- Born: Jesse Jacob Friedley June 21, 1888 Indianapolis, Indiana
- Died: March 23, 1938 (aged 49) Arlington, Massachusetts
- Other names: Jesse Jacob Friedley, Durr Friedley
- Education: Harvard University
- Occupation: Artist
- Known for: Mural on the interior of Newport's Seamen's Institute Chapel
- Movement: Arts and Crafts; Art Deco

= Durr Freedley =

American painter

Durr Freedley (also known as Durr Friedley) was a portrait painter and muralist who enjoyed a noted but brief career in Newport, Rhode Island before his death in an automobile accident. He is perhaps best known for his mural on the interior of the Memorial Chapel of the Seamen's Church Institute of Newport.

==Personal life==
The artist was born as Jesse Jacob Friedley in Indianapolis, Indiana. He earned his degree in Fine Arts from Harvard University in 1911. During his time at Harvard, Freedley was editor of the Harvard Lampoon.

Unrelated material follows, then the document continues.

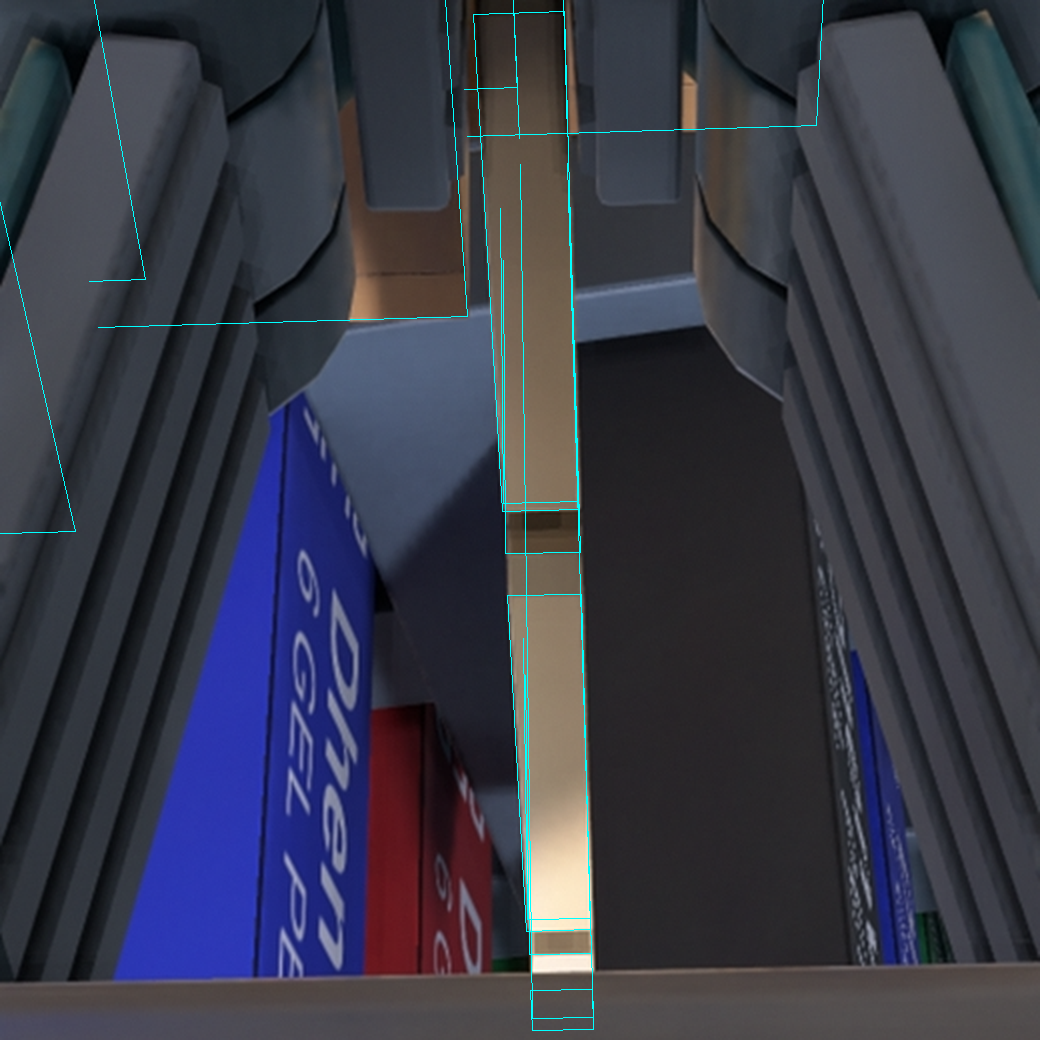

At some point after 1918 and before 1932, Friedley changed the spelling of his surname to Freedley.

Freedley, who was homosexual, never married or had children.

==Early career==
Freedley was a staff member at the Metropolitan Museum of Art between 1911 and 1917. His positions included Assistant Curator and Acting Curator. In 1917 Freedley was offered the post of curator when Wilhelm Valentiner resigned to join the German Army; he declined, and spent World War I painting camouflage on war planes.

==Paris==
After the war Freedley moved to Paris, where he set up a portrait studio and socialized with artists and writers including Man Ray, Gertrude Stein and Ernest Hemingway. Among his works in Paris were drawings and paintings of performers at the famous La Revue Negre.

==Newport==
Freedley was invited by socialite Mrs Hamilton Fish Webster to come to Newport in 1932. She offered him the opportunity to design and paint the interior of the Memorial Chapel of the Seamen's Church Institute of Newport, and continued to be a patron of his career.

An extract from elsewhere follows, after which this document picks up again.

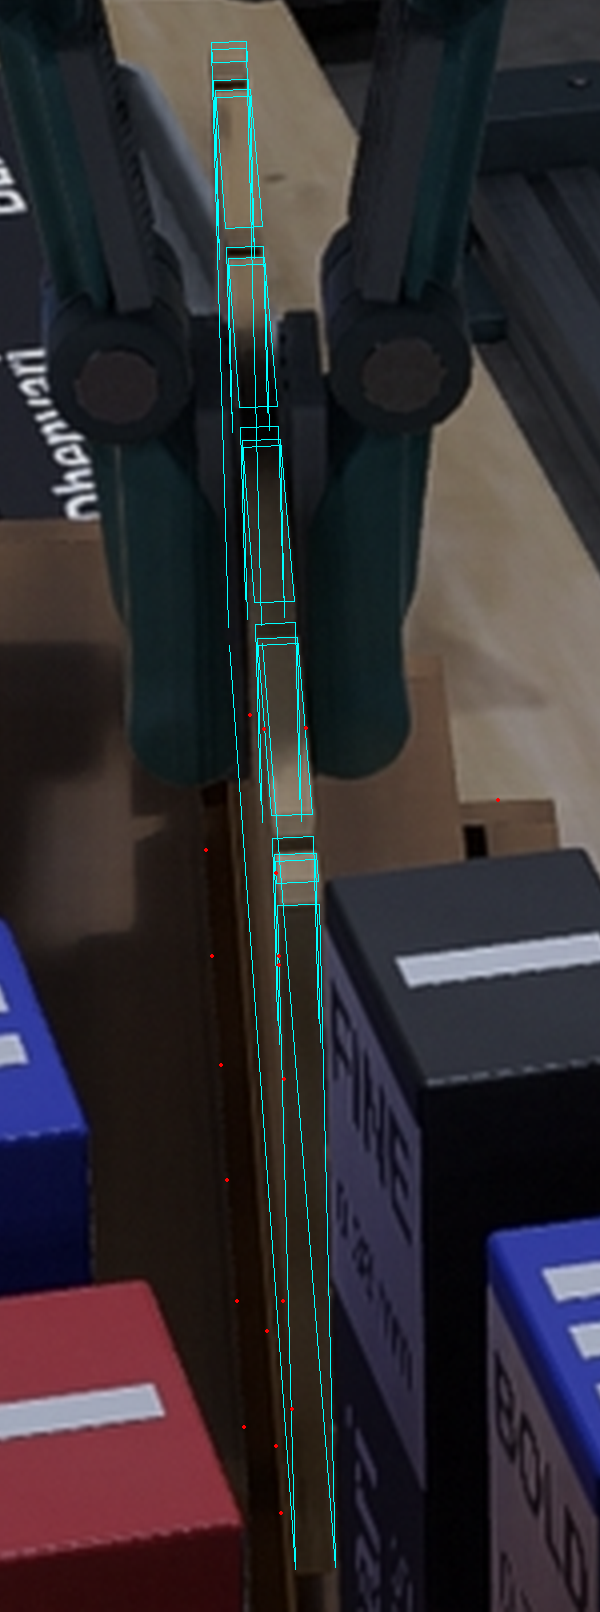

Freedley remained in Newport until the end of his life, painting portraits of Newport socialites such as Maud Howe Elliott. During this time, Freedley is known to have traveled to Mississippi to paint portraits of black sharecroppers and field hands.

==Death and burial==
Freedley was killed at age 46 in an automobile accident on March 23, 1938, in Lexington, Massachusetts. He broke both legs and was rushed to Symmes hospital in Arlington, and died there several hours later. It is possible that Freedley was the victim of an anti-gay attack. His body was shipped to his mother in Indianapolis for burial.

==Posthumous exhibitions==
- Memorial exhibition at the John Herron Art Institute (now Indianapolis Museum of Art, November 1–30, 1938.
- Memorial exhibition at the Walker Galleries in New York City in 1939.
- "Durr Freedley: Newport's Forgotten Artist," Newport Museum of Art, September 26, 2015 - January 18, 2016.